- Episode no.: Season 3 Episode 1
- Directed by: Vince Gilligan
- Written by: Vince Gilligan; Peter Gould;
- Editing by: Skip Macdonald
- Original air date: April 10, 2017
- Running time: 52 minutes

Guest appearances
- Dylan Riley Snyder as The Shoplifter; Cara Pifko as Paige Novick; Brendan Fehr as Captain Bauer; Joe DeRosa as Dr. Caldera; John Christian Love as Ernesto;

Episode chronology
| ← Previous "Klick" | Next → "Witness" |
- Better Call Saul season 3

= Mabel (Better Call Saul) =

"Mabel" is the third-season premiere of the American television drama series Better Call Saul, the spinoff series of Breaking Bad. Co-written by series creators Vince Gilligan and Peter Gould and directed by Gilligan, the episode aired on April 10, 2017 on AMC in the United States. Outside of the United States, the episode premiered on streaming service Netflix in several countries.

==Plot==
===Opening===
In a flashforward, Gene Takavic has lunch at the Omaha mall where he manages a Cinnabon. He reluctantly points out a hiding shoplifter to police, but yells to the shoplifter to remain silent and hire a lawyer. After returning to work, a stressed Gene suddenly collapses.

===Main story===
Jimmy tells Howard Hamlin that Chuck McGill is not resigning from HHM. He helps Chuck remove the foil from his walls and finds a copy of The Adventures of Mabel, a book that the brothers read together during their youth. Jimmy tries to reminisce but Chuck says he will not forget the fraud Jimmy committed to steal the Mesa Verde account for Kim Wexler. (Note: As depicted in "Fifi".)

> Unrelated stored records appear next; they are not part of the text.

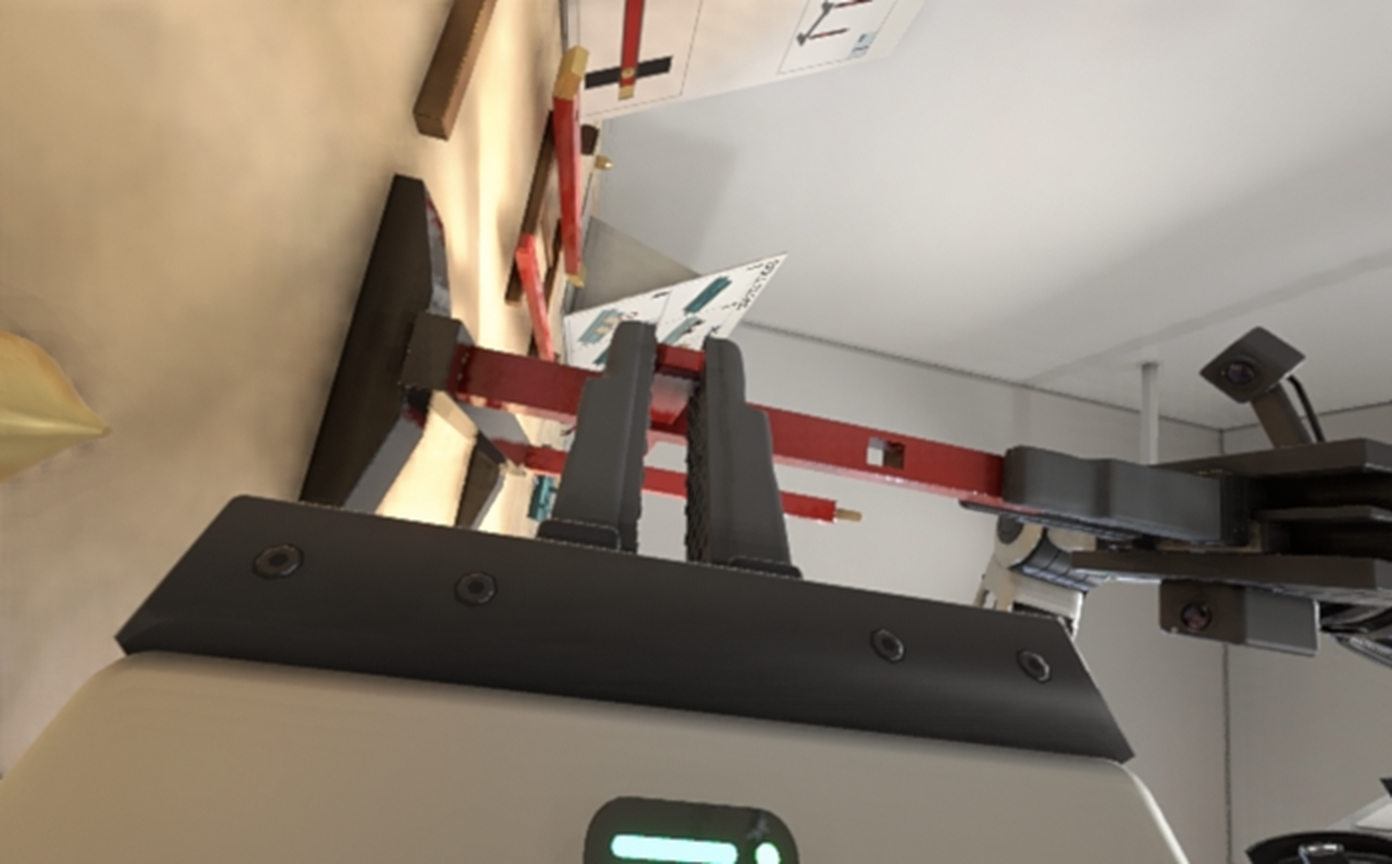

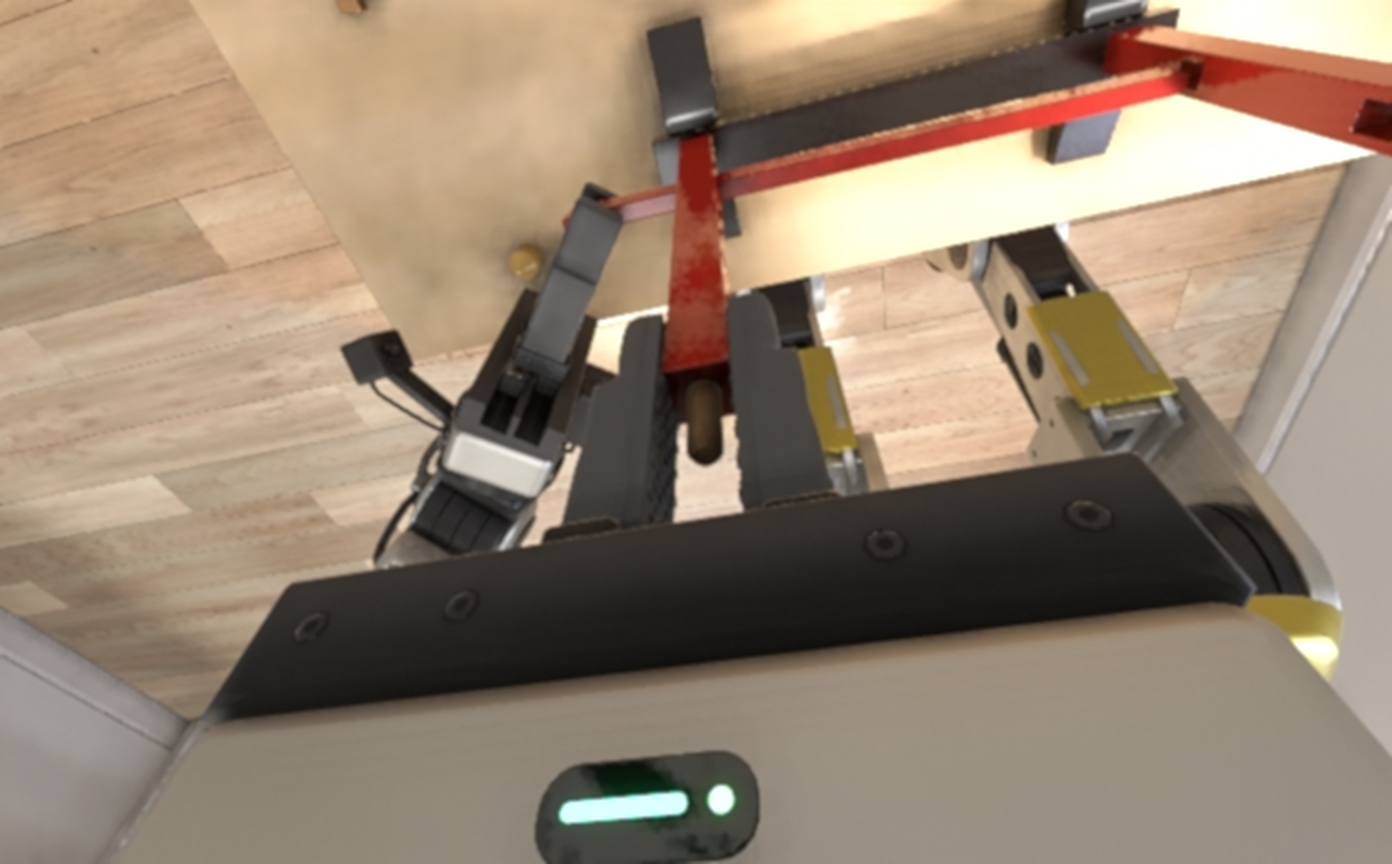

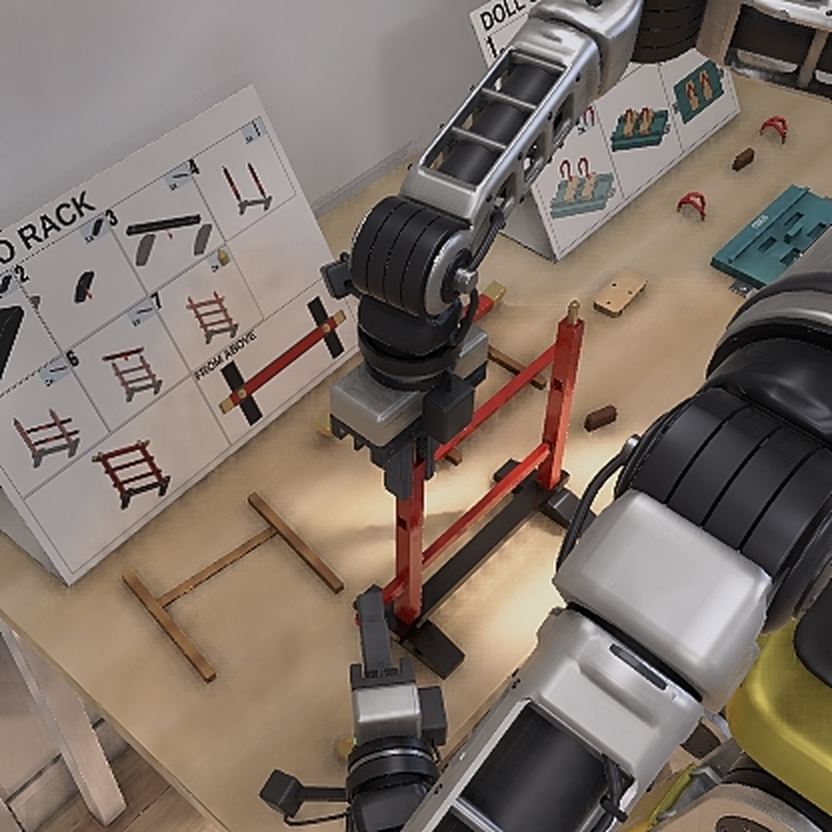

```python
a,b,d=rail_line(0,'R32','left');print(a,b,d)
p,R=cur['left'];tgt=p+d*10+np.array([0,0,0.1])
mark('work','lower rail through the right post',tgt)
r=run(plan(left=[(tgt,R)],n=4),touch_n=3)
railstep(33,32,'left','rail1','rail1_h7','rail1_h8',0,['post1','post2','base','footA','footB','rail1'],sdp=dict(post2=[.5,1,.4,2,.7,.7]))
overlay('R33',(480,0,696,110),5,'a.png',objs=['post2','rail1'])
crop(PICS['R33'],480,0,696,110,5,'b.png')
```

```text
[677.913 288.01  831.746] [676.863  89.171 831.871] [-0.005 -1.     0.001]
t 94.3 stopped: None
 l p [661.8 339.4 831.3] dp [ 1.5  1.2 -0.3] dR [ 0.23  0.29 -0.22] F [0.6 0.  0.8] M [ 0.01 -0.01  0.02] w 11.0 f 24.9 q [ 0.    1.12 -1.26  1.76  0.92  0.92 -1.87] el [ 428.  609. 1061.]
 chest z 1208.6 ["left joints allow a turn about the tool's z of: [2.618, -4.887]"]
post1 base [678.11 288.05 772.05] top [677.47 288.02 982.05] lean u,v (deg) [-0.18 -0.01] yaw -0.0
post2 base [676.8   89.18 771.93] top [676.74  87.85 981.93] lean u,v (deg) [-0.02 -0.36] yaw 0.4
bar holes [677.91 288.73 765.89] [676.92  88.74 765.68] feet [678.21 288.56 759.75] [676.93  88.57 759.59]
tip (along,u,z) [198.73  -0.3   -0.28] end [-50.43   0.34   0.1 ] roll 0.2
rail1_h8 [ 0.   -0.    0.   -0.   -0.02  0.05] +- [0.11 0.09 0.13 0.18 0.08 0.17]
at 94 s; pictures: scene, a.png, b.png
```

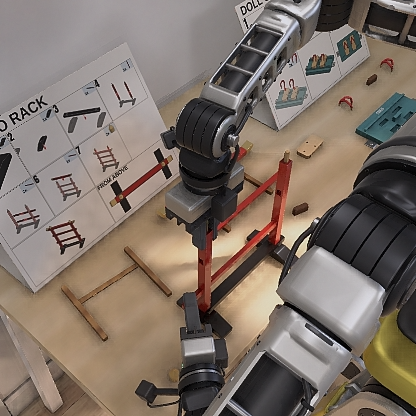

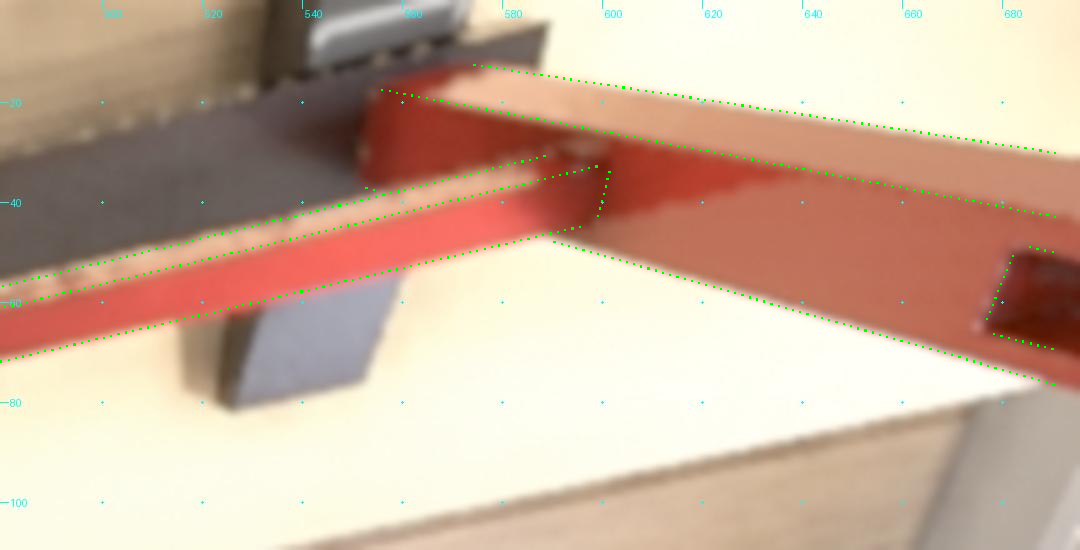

Captain Bauer confronts Jimmy about fraudulently entering the Air Force base and threatens to press charges if Jimmy does not pull his commercial off the air. Jimmy momentarily cracks because Bauer's arguments sound like ones Chuck would make but is ultimately unmoved.

Chuck plays Jimmy's confession to Howard, who questions its value since it will not make Mesa Verde return to HHM, and the way it was elicited prevents using it in court, but Chuck assures him the recording has a use. Chuck later asks Ernesto to change the recorder's batteries, and Ernesto hears part of the recording. Chuck compels Ernesto to promise not to repeat what he heard.

Mike Ehrmantraut drives away from the location where he tried to kill Hector Salamanca (Note: As depicted in "Klick".) and unsuccessfully checks his car for a tracking device. Certain he was followed, he completely dismantles the station wagon he was driving at a local junkyard but finds nothing. While looking at a sales display of gas caps, he has an epiphany and takes apart the one from the station wagon, where he finds a battery-operated tracker.

After finding the tracking device, Mike obtains an identical one from Dr. Caldera, studies its function, and discovers it remotely warns the operator when the battery runs low. He replaces the tracker in the gas cap of his sedan with the new one, drains the battery of the one he took from his sedan, and stays awake all night to watch the sedan. In the early morning, someone arrives to change the tracker for one with a fresh battery. Because the man who replaced the tracker is actually carrying the one Mike placed on his car, Mike is able to follow him.

==Production==
This episode was written by show creators Vince Gilligan and Peter Gould, with Gilligan directing.

==Reception==
===Ratings===
Upon airing, the episode received 1.81 million American viewers, and an 18–49 rating of 0.7.

===Critical reception===
The episode received acclaim from critics. On Rotten Tomatoes, the episode has a perfect 100% rating with an average score of 8.67 out of 10 based on 16 reviews. The site's critical consensus reads, "Odenkirk and Banks carry their respective portions of "Mabel" with ease and innuendo in an episode that enlivens its familiar aesthetic with a peppier-than-normal pace."